Suppose $M$ is a $\sigma$-finite measure space, and $\Gamma$ a set of positive-measure subsets of $M$ such that every point in $M$ belongs to only finitely many members of $\Gamma$. Must $\Gamma$ be countable? (And if the answer to this question is no for general σ-finite measures, is it also no for, say, Lebesgue measure?)
• I can see that if the conjecture that Γ has to be countable is true when $M$ has finite measure, it must be also be true when $M$ is σ-finite. (Just decompose $M$ into $M_0 ∪ M_1 ∪ \ldots$ where each $M_i$ is finite-measure. For each $i$, only countably many of Γ will have positive measure intersection with $M_i$; but every member of Γ must have positive-measure overlap with some $M_i$, so Γ must be countable.) So we can focus on the case where $M$ is finite measure.
• I can prove the following weaker result: suppose $M$ is finite-measure and Γ a set of positive-measure subsets of $M$ such that every point in $M$ belongs to at most $n$ members of Γ, then Γ must be countable. (For each ε>0, at most $nμ(M)/ε$ members of Γ have measure ≥ε. So we can enumerate all the members of Γ by first enumerating those with measure≥1, then those with measure ≥1/2, then those with measure ≥1/4, etc.)

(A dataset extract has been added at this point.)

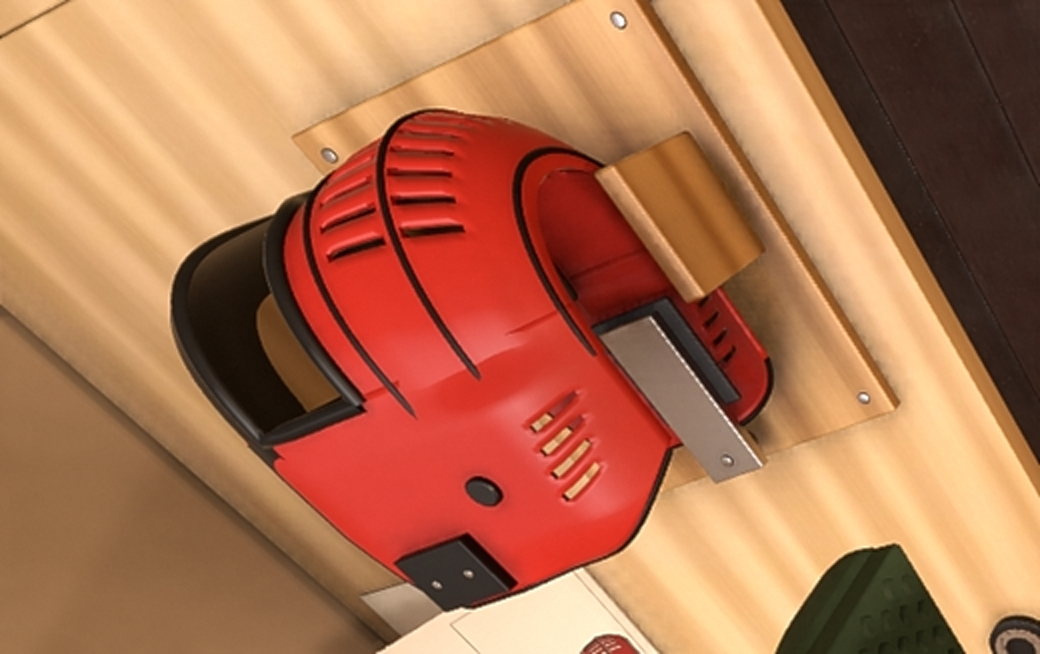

• Returning to the original conjecture, I can see how to prove it if only I could take it for granted that for each $i$, the set $E_i$ of points in $M$ that belong to exactly $i$ members of Γ is measurable. In that case, I could first use the weaker result to show that for each $i$, at most countably many members of Γ have positive-measure overlap with $E_i$, and then argue that since $M = E_0 ∪ E_1 ∪ \ldots$ and the $E_i$ are measurable, every member of Γ must have positive-measure overlap with at least one of the $E_i$, establishing that Γ is itself countable. Unfortunately this doesn't work if the $E_i$ aren't measurable, and I don't see any way to show that they are.
(This question is a follow-up to Can an uncountable family of positive-measure sets be such that no point belongs to uncountably many of them?.)
Best Answer
Assume a finite measure. There is an $\epsilon > 0$ and countable collection $E_i$ with $\mu(E_i) > \epsilon$, because the alternative is that $\lbrace E: \mu(E) > \frac 1 n \rbrace$ is finite for all $n$, which would make $\lbrace E: \mu(E) > 0 \rbrace$ countable. Let $F_n = E_n \cup E_{n+1} \cup .... $. The sequence of indicators $1_{F_n} $ is monotone decreasing and converges to $0$ on the set where $x \in E_i$ finitely often, and $1$ if $x \in E_i$ infinitely often. It is also bounded by 1. By bounded convergence it converges in $ \mathbb L _1$. But since $\int 1_{F_n} d\mu > \epsilon $ the same must be true of the limit.